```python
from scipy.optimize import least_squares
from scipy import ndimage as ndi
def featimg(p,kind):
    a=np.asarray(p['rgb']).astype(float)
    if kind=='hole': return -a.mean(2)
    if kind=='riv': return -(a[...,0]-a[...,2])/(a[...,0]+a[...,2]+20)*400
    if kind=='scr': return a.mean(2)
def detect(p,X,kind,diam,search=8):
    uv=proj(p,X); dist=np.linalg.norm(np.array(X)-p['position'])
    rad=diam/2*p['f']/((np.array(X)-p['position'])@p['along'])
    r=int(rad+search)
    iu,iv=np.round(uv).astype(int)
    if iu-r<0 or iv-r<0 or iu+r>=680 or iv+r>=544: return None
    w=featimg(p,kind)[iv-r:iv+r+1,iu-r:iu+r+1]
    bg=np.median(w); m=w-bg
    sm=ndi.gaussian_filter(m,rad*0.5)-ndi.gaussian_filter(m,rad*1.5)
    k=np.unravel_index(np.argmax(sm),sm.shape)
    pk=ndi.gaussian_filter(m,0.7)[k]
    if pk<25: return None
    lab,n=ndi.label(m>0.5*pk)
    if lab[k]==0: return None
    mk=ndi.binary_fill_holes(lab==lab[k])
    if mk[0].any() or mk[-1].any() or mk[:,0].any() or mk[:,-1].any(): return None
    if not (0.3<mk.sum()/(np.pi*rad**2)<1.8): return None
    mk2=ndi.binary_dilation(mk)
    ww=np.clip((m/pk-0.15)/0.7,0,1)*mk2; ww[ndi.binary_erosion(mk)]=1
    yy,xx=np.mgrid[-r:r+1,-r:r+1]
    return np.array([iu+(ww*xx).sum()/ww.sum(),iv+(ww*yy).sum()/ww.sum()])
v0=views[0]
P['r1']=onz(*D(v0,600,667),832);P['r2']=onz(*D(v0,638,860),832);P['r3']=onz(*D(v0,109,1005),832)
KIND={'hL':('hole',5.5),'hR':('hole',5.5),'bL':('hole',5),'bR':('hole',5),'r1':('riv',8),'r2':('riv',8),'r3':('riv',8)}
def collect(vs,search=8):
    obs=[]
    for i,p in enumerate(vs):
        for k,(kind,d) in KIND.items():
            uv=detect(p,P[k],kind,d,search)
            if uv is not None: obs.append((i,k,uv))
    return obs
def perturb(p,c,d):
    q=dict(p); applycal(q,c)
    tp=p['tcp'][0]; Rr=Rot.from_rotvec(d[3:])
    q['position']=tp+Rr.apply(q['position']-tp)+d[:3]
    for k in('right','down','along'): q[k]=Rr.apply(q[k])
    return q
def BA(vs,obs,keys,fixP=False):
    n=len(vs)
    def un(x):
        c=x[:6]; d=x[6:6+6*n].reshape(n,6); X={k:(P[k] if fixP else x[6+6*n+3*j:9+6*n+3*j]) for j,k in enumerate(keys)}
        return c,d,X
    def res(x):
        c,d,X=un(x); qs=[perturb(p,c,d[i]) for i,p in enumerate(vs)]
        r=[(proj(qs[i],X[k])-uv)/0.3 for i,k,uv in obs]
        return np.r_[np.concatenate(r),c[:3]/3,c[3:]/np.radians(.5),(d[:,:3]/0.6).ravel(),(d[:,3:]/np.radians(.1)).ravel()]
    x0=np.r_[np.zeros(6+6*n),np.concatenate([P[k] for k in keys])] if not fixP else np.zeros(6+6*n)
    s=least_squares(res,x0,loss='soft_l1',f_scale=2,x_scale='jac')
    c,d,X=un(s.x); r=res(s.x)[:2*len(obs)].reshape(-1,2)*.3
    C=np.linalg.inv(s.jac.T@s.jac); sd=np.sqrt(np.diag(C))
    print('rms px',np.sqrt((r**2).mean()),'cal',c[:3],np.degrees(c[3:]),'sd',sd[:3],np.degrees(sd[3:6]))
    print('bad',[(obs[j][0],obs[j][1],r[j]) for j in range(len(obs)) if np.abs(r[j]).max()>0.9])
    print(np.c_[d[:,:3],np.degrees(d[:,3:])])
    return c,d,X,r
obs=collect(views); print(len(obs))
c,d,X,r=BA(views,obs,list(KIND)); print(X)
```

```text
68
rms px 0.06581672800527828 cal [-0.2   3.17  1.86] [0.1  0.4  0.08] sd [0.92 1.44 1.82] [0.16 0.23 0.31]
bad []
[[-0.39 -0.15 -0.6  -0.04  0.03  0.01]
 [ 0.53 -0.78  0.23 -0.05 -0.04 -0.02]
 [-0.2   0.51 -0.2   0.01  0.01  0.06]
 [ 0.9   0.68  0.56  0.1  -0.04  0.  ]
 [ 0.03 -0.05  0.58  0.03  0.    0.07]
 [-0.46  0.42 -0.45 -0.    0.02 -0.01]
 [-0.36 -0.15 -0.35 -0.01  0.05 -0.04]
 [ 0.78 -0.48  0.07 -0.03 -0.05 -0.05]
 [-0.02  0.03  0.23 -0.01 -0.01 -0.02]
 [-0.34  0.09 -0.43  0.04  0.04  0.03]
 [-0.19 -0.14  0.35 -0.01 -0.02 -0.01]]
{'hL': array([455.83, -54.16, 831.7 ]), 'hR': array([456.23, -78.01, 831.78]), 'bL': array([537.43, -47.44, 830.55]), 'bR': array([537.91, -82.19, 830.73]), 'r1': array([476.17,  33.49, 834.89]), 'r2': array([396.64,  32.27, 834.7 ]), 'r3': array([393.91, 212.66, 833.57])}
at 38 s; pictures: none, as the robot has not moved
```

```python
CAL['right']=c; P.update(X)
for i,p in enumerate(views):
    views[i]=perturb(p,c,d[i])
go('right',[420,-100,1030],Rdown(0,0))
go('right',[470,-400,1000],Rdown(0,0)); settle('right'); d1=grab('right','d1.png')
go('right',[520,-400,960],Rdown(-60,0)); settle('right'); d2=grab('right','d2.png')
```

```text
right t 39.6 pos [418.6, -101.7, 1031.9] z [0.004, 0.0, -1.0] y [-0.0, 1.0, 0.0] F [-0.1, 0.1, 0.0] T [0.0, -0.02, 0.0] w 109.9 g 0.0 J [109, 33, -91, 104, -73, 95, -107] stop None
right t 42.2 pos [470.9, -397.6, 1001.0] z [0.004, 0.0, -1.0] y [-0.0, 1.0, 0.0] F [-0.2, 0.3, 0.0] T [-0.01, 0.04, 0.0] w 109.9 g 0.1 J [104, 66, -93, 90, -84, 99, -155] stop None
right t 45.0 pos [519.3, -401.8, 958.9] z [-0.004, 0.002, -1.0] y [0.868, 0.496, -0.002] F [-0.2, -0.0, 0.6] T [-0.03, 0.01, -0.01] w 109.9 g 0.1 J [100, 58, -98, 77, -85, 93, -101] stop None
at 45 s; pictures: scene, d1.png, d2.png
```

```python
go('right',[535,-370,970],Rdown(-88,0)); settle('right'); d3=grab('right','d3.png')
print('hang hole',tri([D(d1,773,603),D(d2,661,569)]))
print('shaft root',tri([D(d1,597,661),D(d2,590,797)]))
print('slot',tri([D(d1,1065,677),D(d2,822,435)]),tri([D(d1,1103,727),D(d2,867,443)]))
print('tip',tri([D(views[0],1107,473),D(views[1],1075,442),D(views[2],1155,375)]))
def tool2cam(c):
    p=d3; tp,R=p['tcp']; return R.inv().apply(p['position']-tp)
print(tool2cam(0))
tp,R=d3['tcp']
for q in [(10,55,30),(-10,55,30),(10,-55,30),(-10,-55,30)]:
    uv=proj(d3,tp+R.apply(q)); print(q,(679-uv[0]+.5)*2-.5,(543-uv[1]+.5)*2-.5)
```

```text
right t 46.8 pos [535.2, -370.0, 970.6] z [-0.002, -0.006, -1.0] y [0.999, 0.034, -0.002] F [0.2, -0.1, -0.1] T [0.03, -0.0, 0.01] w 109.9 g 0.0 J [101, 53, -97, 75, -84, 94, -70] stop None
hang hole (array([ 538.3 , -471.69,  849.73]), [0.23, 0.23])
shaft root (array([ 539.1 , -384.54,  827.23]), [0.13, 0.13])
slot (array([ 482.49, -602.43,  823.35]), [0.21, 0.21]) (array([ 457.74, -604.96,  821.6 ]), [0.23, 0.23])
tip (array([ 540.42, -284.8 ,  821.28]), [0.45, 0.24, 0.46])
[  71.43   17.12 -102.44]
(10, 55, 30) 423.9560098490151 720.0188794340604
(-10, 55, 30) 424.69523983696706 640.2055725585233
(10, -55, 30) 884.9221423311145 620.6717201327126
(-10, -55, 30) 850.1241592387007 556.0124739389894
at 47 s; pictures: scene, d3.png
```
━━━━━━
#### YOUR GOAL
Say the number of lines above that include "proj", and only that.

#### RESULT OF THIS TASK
3